Courage and perseverance have a magical talisman, before which difficulties disappear and obstacles vanish into air.

John Quincy Adams


JENNIE

It's nearing dinner time when Lisa, Suho, Irene, and I approach the head table. It's raised above all of the others, like it's meant for royalty. And I suppose, in this company, the board and CEO are.

We take our assigned seats, and when we settle down, I notice the seat beside Jiyong is empty. I haven't seen Sandara around, but I just assumed that she was off somewhere, rating poor girls on their appearances.

One look at Jiyong and my stomach is in knots. He has an eager look on his face, which can't mean anything good is coming. I look away immediately, but he speaks up.

"Jennie, what a wonderful surprise to see you here."

"Is it?" Lisa asks, a warning in her voice. "This is a company event, and we always bring our spouses to events. Jennie will soon be my wife. Her presence shouldn't be a surprise to any of us." She narrows her eyes. "But I see your wife isn't here. Having trouble at home, Jiyong?"

"Not at all." Jiyong grin spreads wider, his face the unsettling picture of anticipation. "She was feeling under the weather, but luckily, another friend of mine happens to be in town. So, I decided to invite him instead."

Lisa's eyes are narrowed in suspicion. "Anyone we know?"

Jiyong's grin is so wide right now that it has to be hurting his face. "I don't think you two have had the pleasure of meeting, but your dear Jennie should know him well."

I freeze.

It's someone I know?

I don't really know anyone.

Doyeon? Jimin? Eduardo? Krystal? Her lackeys?

They all already live "in town," and no one from my past has the money to vacation in New York City. So, who else can it be? Lisa's hand grips mine under the table, but I can't reassure her. Or is she reassuring me? I don't know. I don't know anything right now. I have no idea who Jiyong might have brought.

My mind briefly considers Steve before I dismiss the ridiculous notion. No one knows about him, and I've changed my name. There's no way Jiyong could've found him.

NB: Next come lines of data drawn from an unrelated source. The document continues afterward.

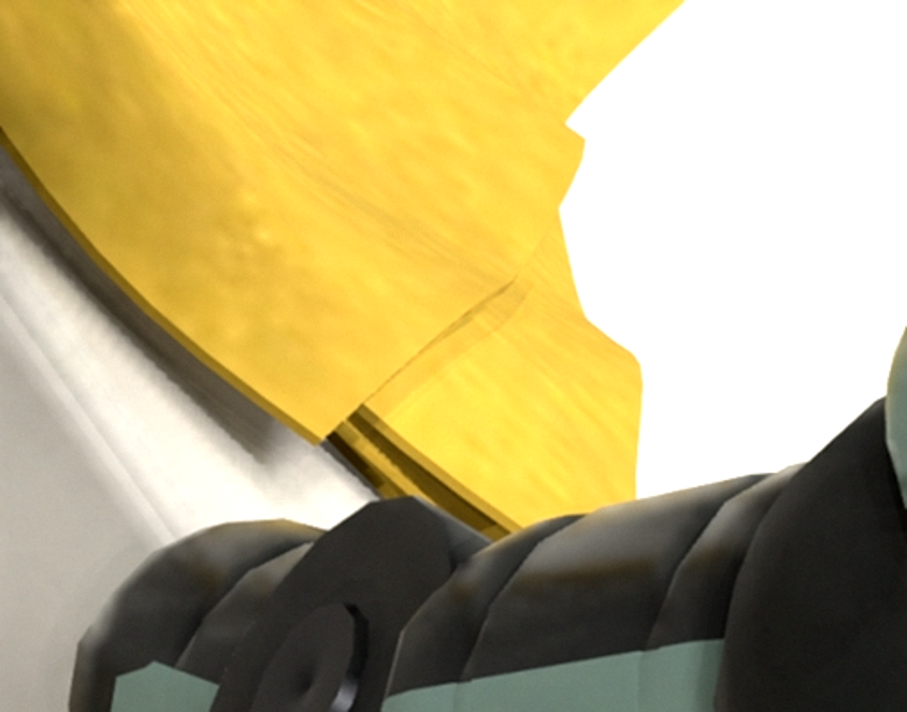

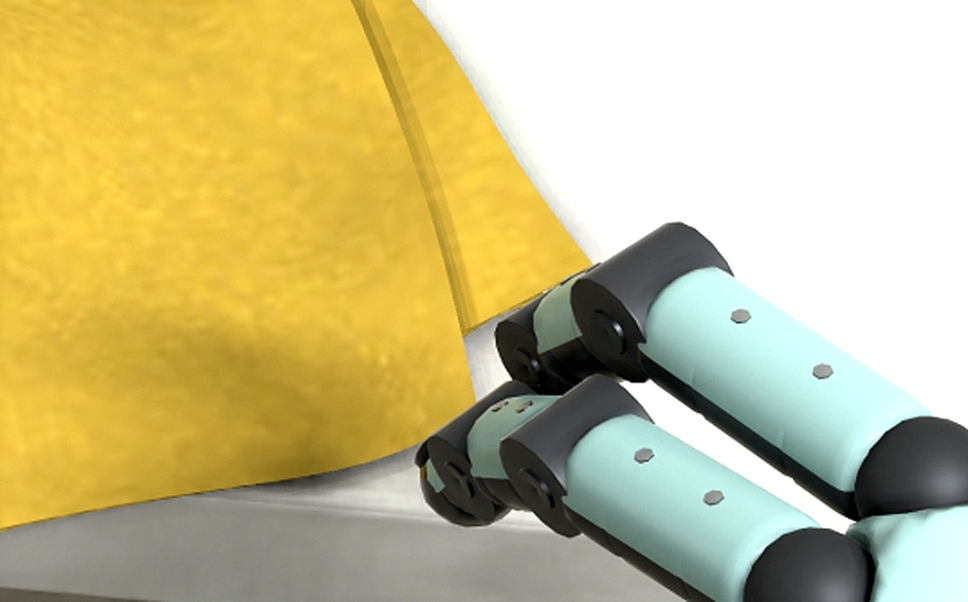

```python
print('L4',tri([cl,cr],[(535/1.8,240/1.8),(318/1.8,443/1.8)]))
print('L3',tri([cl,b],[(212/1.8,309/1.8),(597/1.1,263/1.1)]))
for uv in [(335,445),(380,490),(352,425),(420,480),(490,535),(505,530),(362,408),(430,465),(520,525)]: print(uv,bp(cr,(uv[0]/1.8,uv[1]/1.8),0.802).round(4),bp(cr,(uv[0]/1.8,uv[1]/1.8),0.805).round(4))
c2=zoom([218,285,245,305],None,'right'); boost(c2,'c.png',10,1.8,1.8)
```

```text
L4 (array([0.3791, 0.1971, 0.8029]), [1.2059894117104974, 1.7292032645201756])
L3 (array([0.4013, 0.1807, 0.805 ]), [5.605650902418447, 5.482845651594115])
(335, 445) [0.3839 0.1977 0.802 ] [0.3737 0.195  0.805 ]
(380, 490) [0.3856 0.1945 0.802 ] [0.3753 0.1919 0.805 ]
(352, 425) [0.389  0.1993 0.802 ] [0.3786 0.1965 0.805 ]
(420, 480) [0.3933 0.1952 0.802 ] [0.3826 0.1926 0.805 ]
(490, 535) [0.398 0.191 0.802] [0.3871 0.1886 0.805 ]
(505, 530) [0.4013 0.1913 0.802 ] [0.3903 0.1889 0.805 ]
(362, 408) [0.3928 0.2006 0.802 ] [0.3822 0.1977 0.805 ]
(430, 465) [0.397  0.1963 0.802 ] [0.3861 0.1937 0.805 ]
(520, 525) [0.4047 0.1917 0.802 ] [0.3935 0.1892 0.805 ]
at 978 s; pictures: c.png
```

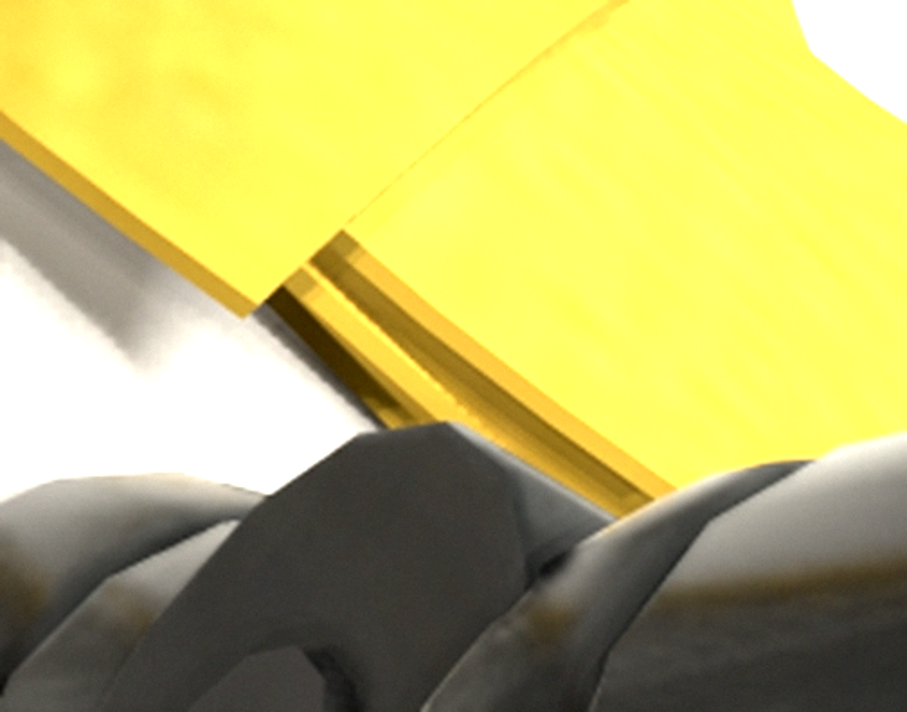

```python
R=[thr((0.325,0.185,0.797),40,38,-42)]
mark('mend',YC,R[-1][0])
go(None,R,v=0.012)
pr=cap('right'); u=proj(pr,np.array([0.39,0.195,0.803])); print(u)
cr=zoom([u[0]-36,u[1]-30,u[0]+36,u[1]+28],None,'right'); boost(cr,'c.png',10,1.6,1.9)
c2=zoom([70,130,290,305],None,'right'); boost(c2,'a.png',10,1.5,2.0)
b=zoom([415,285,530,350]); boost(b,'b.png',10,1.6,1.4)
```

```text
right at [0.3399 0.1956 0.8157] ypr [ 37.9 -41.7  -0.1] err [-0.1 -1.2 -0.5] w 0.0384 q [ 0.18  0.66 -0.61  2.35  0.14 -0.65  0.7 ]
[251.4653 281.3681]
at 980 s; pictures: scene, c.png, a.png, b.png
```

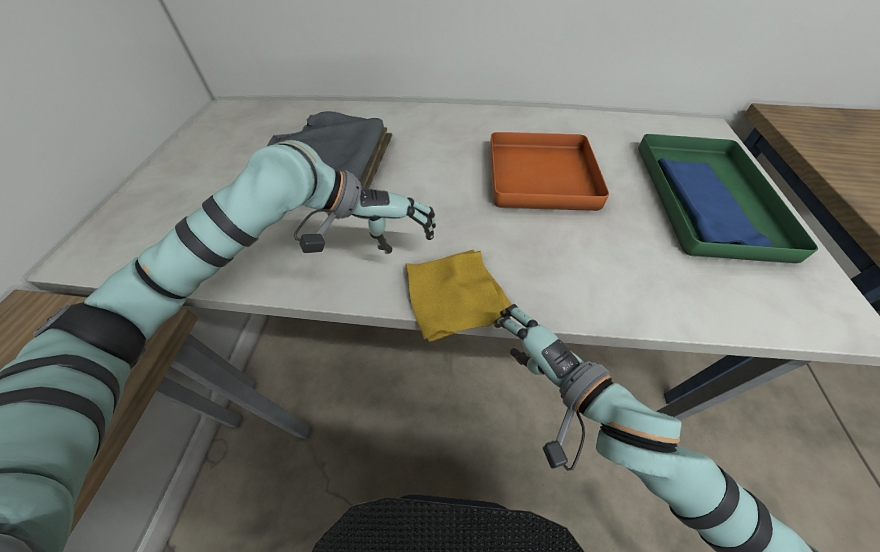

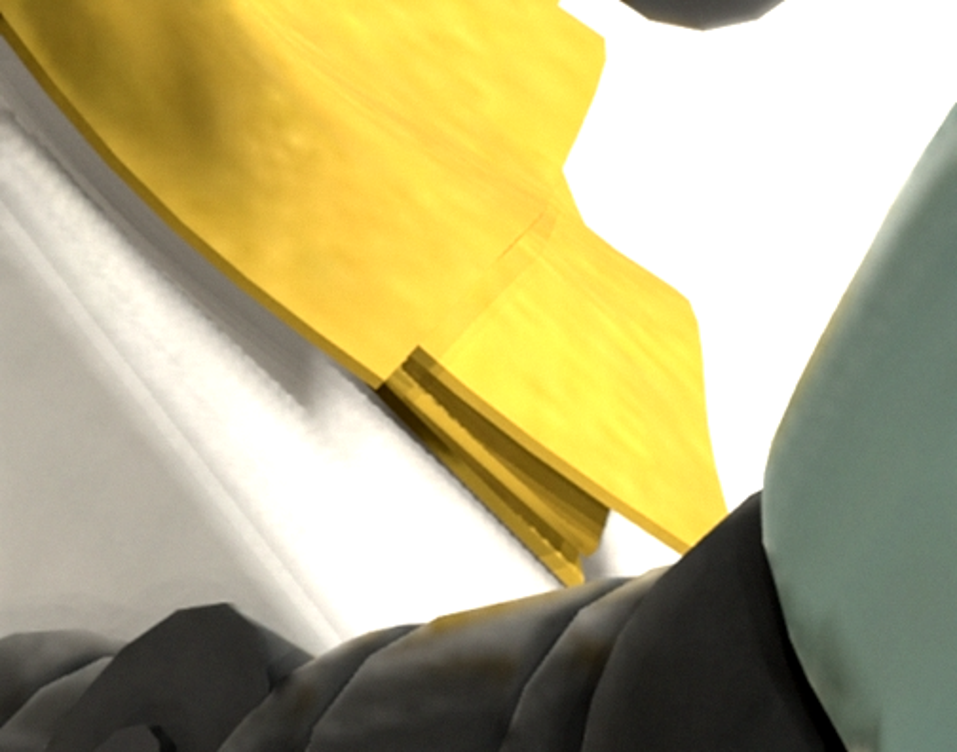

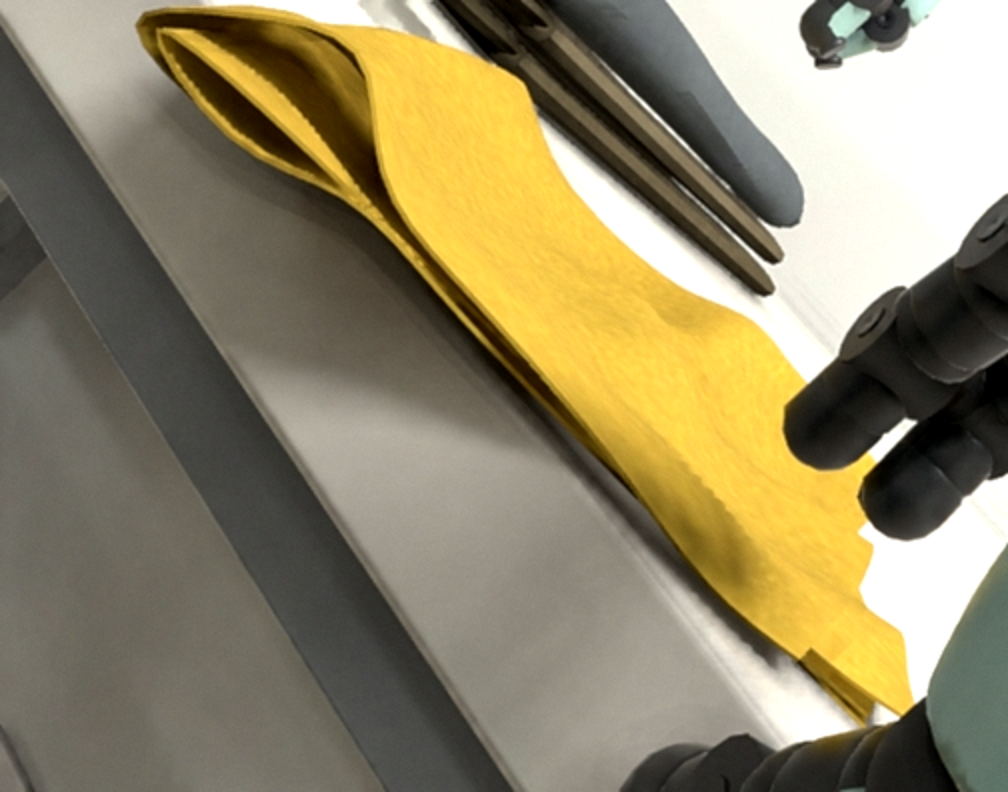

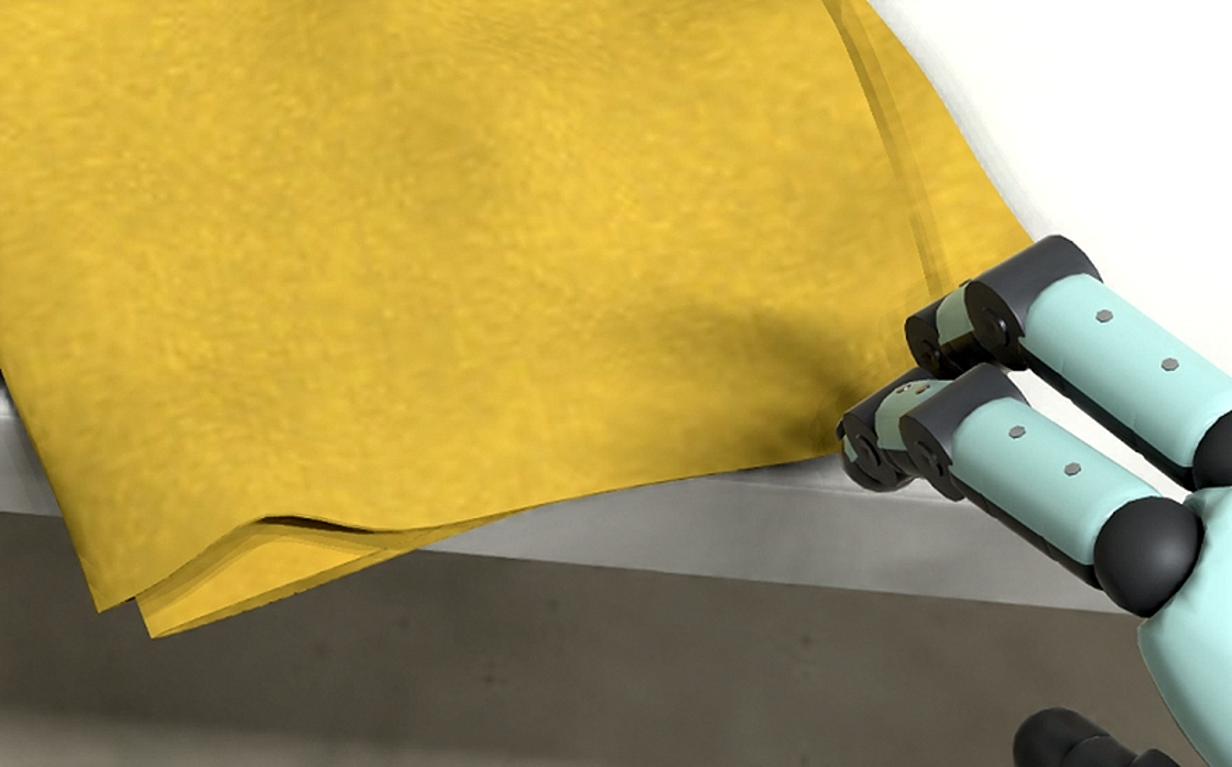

But I have a sinking feeling about this, even as I open my mouth and casually say, "Oh? What's this person's name?"

"Now that would ruin the surprise, wouldn't it?"

And for the next fifteen minutes, Jiyong has that stupid look plastered all over his face. Even TOP, who is to Jiyong what Nella is to Krystal, looks uneasy.

"There you are!" Jiyong says jovially, just as I'm shoveling lobster bisque into my mouth.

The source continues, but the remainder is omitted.